Absolute catastrophe – the ‘asteroid-destroying-earth’ scenario – for a central bank would be the loss of control of monetary policy- if use of cryptocurrencies were to outstrip that of a sovereign currency – if cryptos were to become more mainstream and trusted than the country’s national currency . |
Blockchain technology is most robust and secure. Hence, even if a node is affected, doesn’t impact the whole network. Also, it is difficult to hack. Can make digital payments secure. It is like TCP/IP of internet economy.
So not legal tender but should be used as digital asset . |
| The most direct cost of widespread adoption of a cryptoasset such as Bitcoin is to macroeconomic stability. If goods and services were priced in both a real currency and a cryptoasset, households and businesses would spend significant time and resources choosing which money to hold as opposed to engaging in productive activities. Similarly, government revenues would be exposed to exchange rate risk if taxes were quoted in advance in a cryptoasset while expenditures remained mostly in the local currency, or vice versa. As a result, domestic prices could become highly unstable. Even if all prices were quoted in, say, Bitcoin, the prices of imported goods and services would still fluctuate massively, following the whims of market valuations. | Crypto-currency need not be banned, need not be legal tender. They are issued by private entities and are private assets. They need to be regulated. Crypto currency exchanges need to follow KYC and anti money laundering.

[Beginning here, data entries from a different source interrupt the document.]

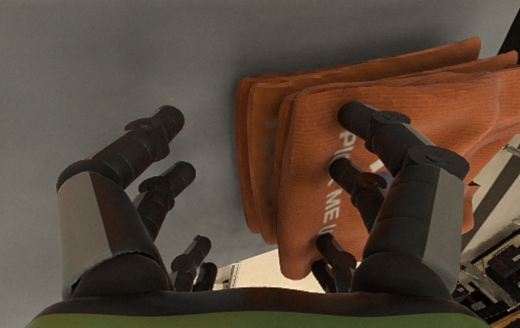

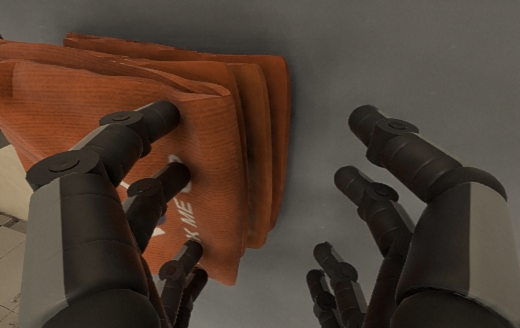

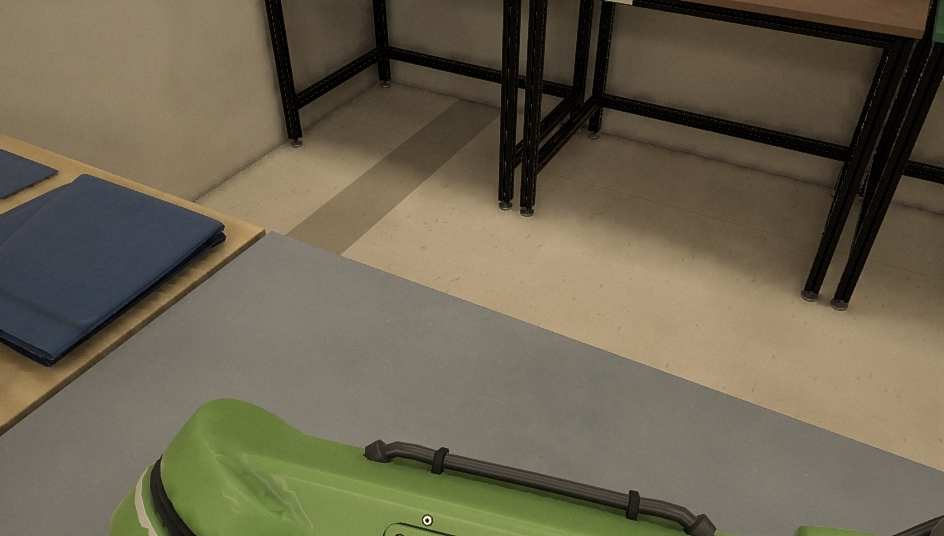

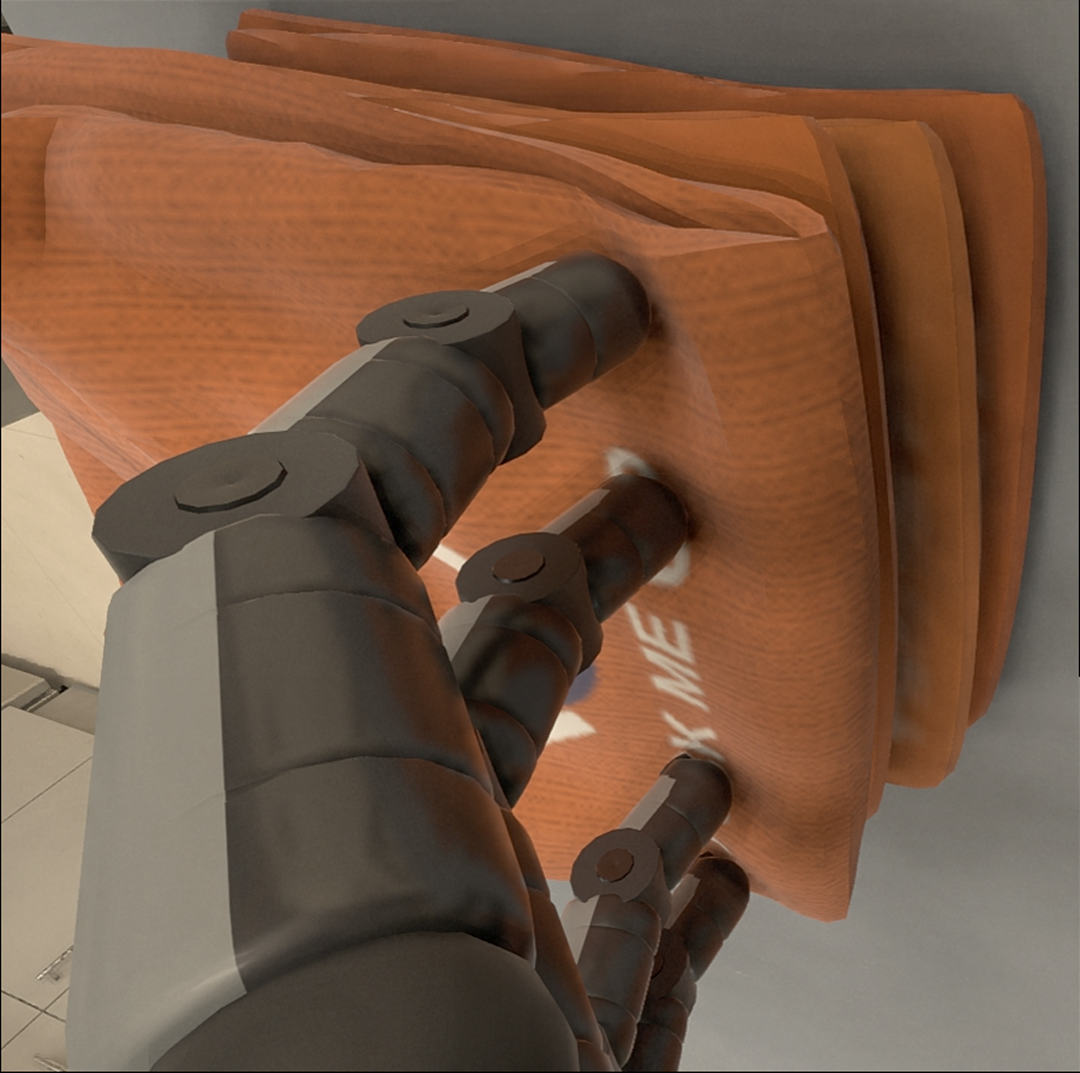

Even legal tender is not backed completely by liquidity, same is the case with crypto. Issues arise mainly when these are used for investment purpose . |
| Financial integrity could also suffer. Without robust anti-money laundering and combating the financing of terrorism measures, crypto-assets can be used to launder ill-gotten money, fund terrorism, and evade taxes. This could pose risks to a country’s financial system, fiscal balance, and relationships with foreign countries and correspondent banks. | Need international regulation, national wont suffice due to nature of technology. It should be treated as an asset and then it will add to tax revenue of country and gains will be accounted for. KYC will identify people and blockchain will help keep account of all transactions. |
| Finally, mined cryptoassets such as Bitcoin require an enormous amount of electricity to power the computer networks that verify transactions. The ecological implications of adopting these cryptoassets as a national currency could be dire. | Printing currency also consumes electricity. Renewable sources will solve this problem. |
| Failures of the FTX crypto trading platform and the Terra Luna stablecoin. These routs could spill over into the ‘real’ economy, and upset traditional banking, potentially with profound effects upon national financial systems. To date, traditional banks have largely weathered the storm. | India has brought crypto transactions and other digital assets under money laundering regulation PMLA. Crypto transactions are also taxed now. So, government is also going towards recognizing them. |
Some Additional Data Points You should know for opinion building :
Cryptocurrencies are unregulated digital money which are valued subjectively and not issued or guaranteed by a central bank. E-money, on the other hand, is understood to refer to digital representation of fiat currency which is backed by cash and issued by private institutions. Unlike e-money (which is issued against cash) and virtual currencies (which have no intrinsic value), CBDCs are legal tender, albeit in digital form, that are issued by the central monetary authority and constitute a central bank liability.
First country to make crypto-currency as legal tender was El Salvador
.The global push for clearer policies on crypto assets has gained momentum under the Indian G20 Presidency
.Milton Friedman declared back in 1999 digital currency would exist beyond the control of national authorities – and anyone else.
Early efforts at creating digital cash—such as DigiCash (1989) and e-gold (1996)—were issued by central agencies. The emergence of Bitcoin in 2009 dramatically altered this model in two important ways: by establishing a decentralized (blockchain-based) ledger for transaction execution and record keeping, and by creating a (now) widely traded currency outside the control of any sovereign monetary authority. Thousands of similar decentralized cryptocurrencies now exist, collectively generating billions of dollars in global transaction volume every day.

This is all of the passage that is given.